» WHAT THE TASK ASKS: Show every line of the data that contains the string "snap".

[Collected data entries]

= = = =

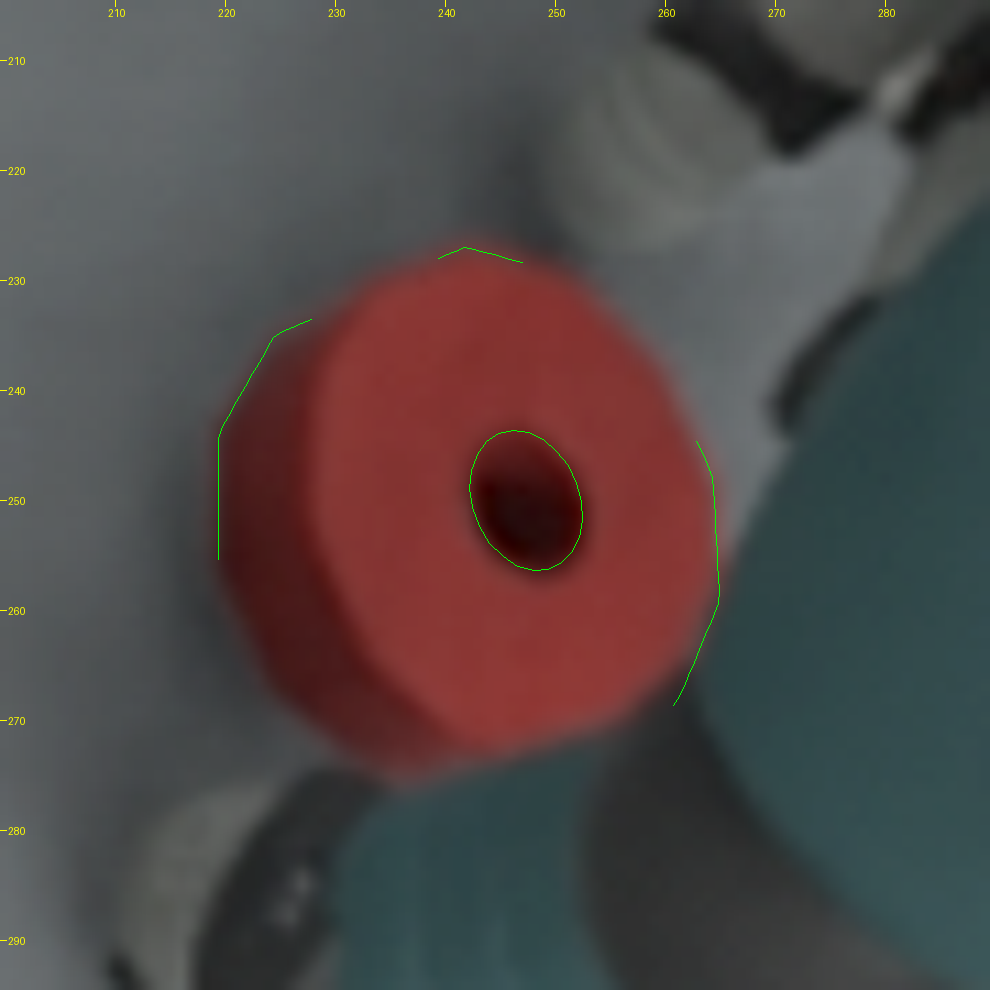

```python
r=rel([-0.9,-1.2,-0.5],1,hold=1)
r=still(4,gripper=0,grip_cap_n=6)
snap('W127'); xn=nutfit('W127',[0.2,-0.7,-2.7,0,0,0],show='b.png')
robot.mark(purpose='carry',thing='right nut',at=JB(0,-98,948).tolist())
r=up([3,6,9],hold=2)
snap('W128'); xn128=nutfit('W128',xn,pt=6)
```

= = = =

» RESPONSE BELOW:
snap('W127'); xn=nutfit('W127',[0.2,-0.7,-2.7,0,0,0],show='b.png')
snap('W128'); xn128=nutfit('W128',xn,pt=6)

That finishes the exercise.